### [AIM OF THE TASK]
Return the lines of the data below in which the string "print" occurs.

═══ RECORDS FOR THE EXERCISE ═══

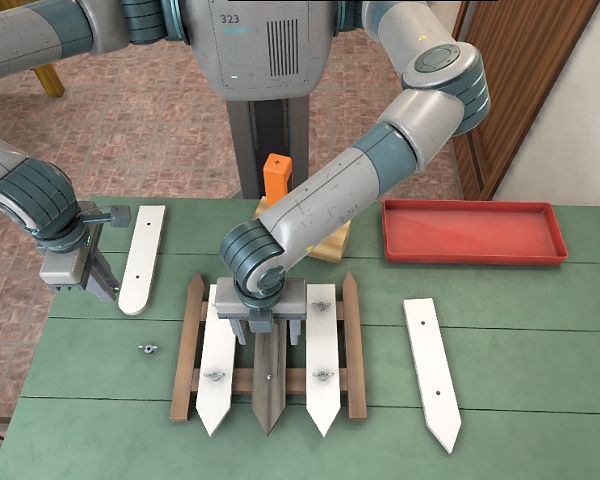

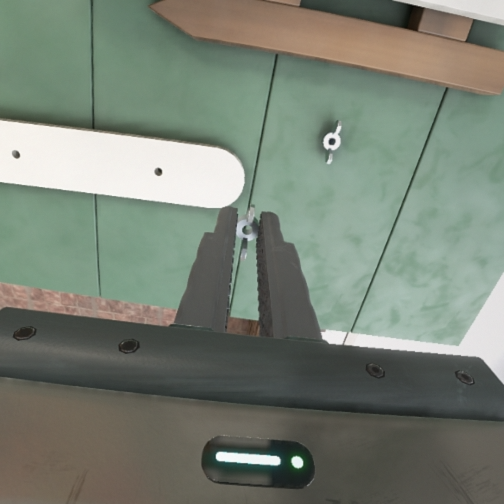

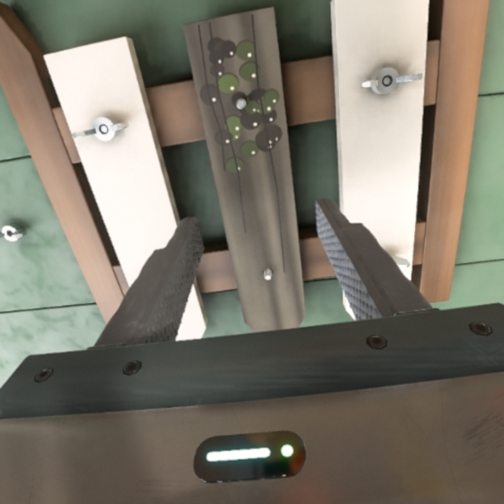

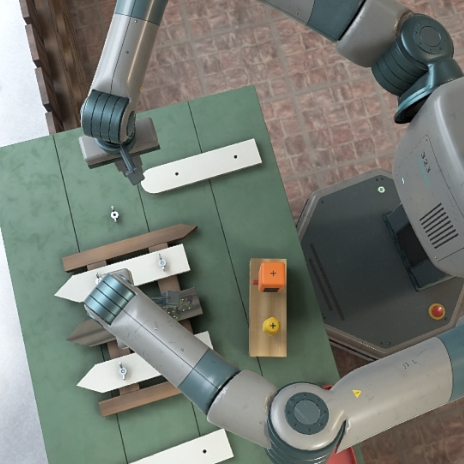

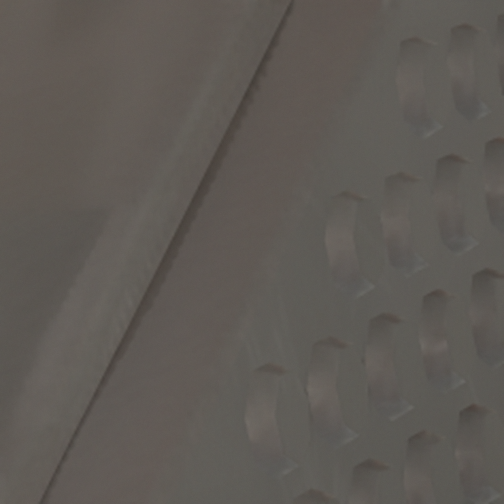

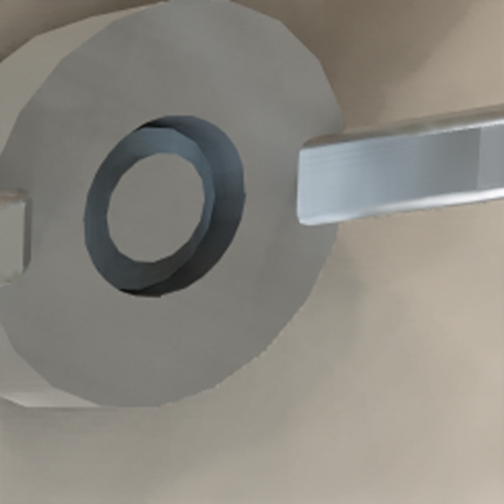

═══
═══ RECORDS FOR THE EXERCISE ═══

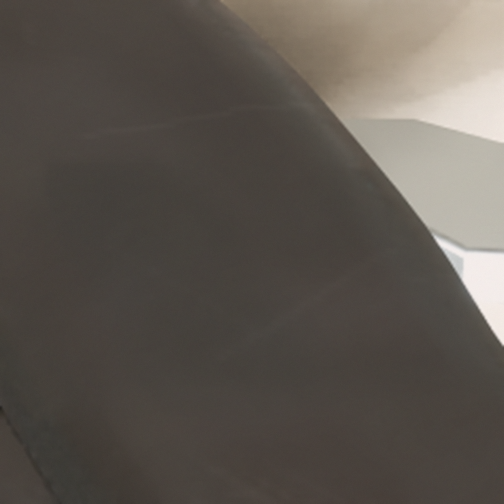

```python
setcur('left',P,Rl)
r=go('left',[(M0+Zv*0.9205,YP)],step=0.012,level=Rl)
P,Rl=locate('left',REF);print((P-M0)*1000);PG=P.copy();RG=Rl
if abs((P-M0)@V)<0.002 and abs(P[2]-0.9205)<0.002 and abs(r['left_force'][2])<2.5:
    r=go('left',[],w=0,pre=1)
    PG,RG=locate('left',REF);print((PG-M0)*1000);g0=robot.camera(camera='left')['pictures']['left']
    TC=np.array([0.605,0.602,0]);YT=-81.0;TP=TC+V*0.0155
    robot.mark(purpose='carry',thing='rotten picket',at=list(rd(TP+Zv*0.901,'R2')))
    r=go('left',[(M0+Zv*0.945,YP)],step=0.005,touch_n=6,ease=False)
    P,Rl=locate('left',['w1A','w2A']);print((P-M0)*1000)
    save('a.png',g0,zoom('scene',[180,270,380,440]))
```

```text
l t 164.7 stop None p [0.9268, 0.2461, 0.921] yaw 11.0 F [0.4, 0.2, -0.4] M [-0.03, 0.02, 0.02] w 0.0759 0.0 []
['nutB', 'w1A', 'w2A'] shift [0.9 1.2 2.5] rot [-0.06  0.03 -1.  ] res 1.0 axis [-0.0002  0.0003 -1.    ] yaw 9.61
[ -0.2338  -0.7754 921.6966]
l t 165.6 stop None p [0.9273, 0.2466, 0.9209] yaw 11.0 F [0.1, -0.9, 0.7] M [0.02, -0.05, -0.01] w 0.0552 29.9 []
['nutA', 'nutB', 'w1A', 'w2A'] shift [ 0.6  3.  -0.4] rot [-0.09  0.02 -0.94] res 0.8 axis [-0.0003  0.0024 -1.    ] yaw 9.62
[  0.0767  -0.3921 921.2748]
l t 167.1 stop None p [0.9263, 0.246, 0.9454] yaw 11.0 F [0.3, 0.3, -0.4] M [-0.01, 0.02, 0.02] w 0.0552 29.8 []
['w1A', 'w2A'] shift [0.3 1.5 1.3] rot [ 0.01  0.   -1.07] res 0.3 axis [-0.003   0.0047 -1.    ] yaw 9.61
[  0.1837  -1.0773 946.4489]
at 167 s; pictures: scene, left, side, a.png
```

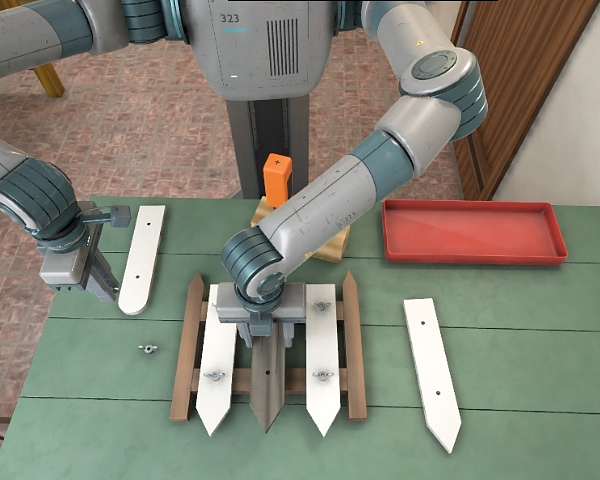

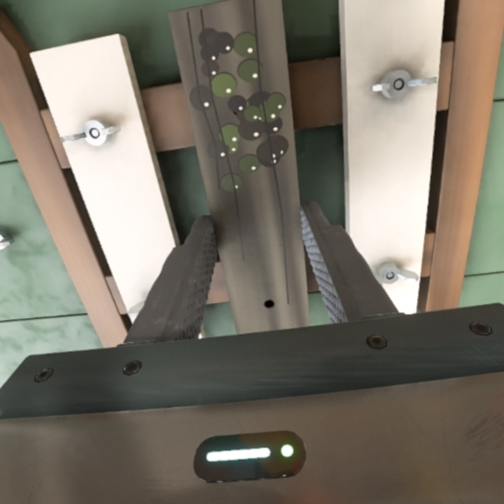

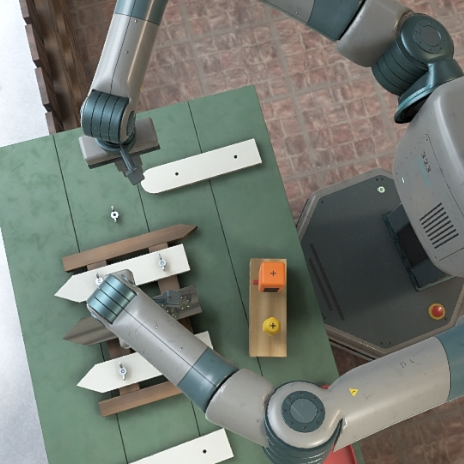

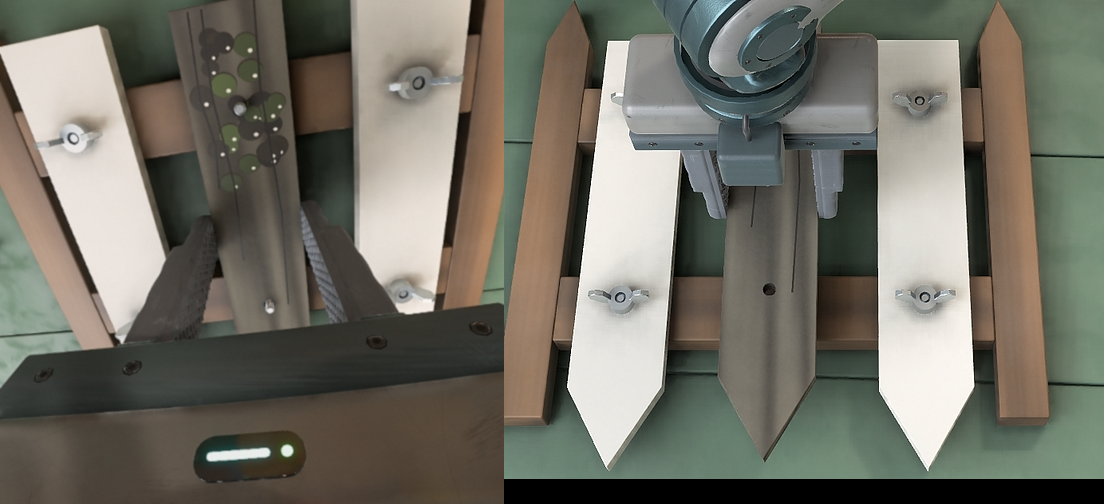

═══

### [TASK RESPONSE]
P,Rl=locate('left',REF);print((P-M0)*1000);PG=P.copy();RG=Rl
    PG,RG=locate('left',REF);print((PG-M0)*1000);g0=robot.camera(camera='left')['pictures']['left']
    P,Rl=locate('left',['w1A','w2A']);print((P-M0)*1000)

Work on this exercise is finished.